Igor Leonardo fez seis meses de pesquisa em Montreal — Foto: Arquivo Pessoal

Foram seis meses em Montreal, primeira viagem de Igor para o exterior e oportunidade de aperfeiçoamento da língua francesa e conhecimento de uma nova cultura.

O estudante lembrou que ficou receoso em conhecer uma realidade que nunca tinha vivido, mas aceitou a proposta, mesmo tendo que perder o carnaval de Salvador, uma das paixões, e não se arrependeu.

“Cheguei e fiquei impressionado com o frio, estava nevando, socorro. Dois dias de neve já estava bom. Foi triste passar o carnaval lá. Assisti pelas redes sociais, mas foi uma experiência boa”, brincou.

“Foi difícil [passar o carnaval distante de Salvador]. Principalmente no ano em que Margareth Menezes voltou para [o bloco] Os Mascarados, aí que eu morri mesmo. Amigos me enviaram vídeos diretamente da avenida, fizeram chamada de vídeo, foi legal”, contou o estudante.

Passado o trauma de ter “perdido” o carnaval soteropolitano, Igor Leonardo conheceu muitas pessoas em Montreal, conheceu sobre a história da localidade, a cultura e todos os desdobramentos políticos.

“Foi legal para conhecer. Primeiro a língua, aperfeiçoar o francês, que não é o mesmo francês que falado na França. Foi interessante aprender essa variação linguística”.

“Aprender um pouquinho sobre a história de Montreal, sobre o Québec, essa divergência política do governo do Québec com o governo do Canadá. Entender que o Québec se pensa como uma província autônoma, que em determinado momento da história já tentou se separar do resto do Canadá”, contou.

O baiano tem planos de voltar a Montreal no futuro. Além de estudar, fez amizades na cidade.

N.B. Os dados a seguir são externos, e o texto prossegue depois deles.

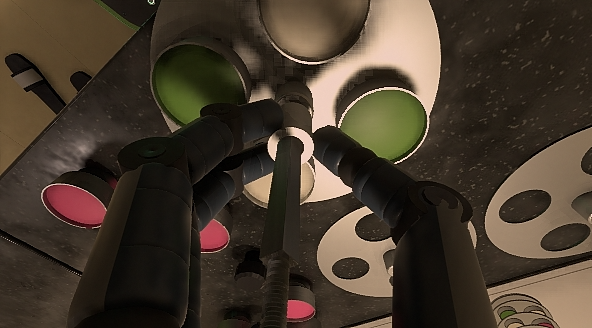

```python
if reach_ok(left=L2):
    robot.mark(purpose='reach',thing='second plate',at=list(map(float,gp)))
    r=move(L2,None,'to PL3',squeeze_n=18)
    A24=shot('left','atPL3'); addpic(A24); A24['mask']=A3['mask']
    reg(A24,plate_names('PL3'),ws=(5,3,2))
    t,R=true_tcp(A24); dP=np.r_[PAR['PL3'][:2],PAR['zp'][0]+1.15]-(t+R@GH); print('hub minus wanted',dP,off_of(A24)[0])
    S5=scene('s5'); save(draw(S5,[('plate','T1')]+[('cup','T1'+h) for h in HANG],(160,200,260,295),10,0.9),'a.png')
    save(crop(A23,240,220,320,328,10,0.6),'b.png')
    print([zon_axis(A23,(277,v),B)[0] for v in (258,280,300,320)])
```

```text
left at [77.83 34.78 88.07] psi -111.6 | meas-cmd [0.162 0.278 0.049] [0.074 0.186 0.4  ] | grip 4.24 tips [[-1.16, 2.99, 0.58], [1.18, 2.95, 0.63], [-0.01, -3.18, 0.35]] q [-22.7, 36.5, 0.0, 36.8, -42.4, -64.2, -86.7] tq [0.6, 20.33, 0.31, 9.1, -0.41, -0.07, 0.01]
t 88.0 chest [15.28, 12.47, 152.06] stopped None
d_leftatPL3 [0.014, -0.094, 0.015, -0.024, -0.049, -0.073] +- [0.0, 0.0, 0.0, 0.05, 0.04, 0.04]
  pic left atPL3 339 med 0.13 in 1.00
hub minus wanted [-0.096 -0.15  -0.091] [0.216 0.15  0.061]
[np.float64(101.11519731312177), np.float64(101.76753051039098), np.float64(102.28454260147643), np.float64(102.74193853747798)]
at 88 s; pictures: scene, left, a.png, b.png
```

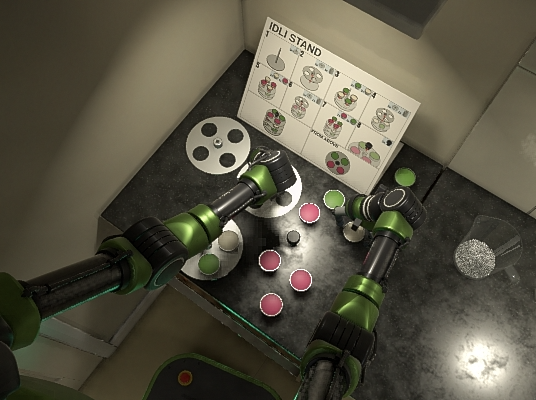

“Eu gostaria de voltar, fiz amigos lá, brasileiros, canadenses e quebequenses, as meninas que me acolheram, o pessoal que me recebeu na faculdade foram super legais. O pessoal de Montreal, Canadá como um todo, mas em Montreal eles são muito calorosos, atenciosos, muito solícitos”, disse o estudante.

Planos para o futuro

Igor Leonardo pretende ensinar em salas de aula — Foto: Arquivo Pessoal

Se Dona Edneia se orgulha da dedicação de Igor Leonardo aos estudos, ela pode comemorar. Os planos do estudante é seguir o ritmo e se especializar. Depois, a meta é dividir o conhecimento em sala de aula.

“Continuar estudando, fazendo mestrado, doutorado, uma pós e depois trabalhar, né? Tem que trabalhar para comprar as coisas. Mas eu quero seguir carreira acadêmica, tanto na universidade, como no fundamental e médio”, disse.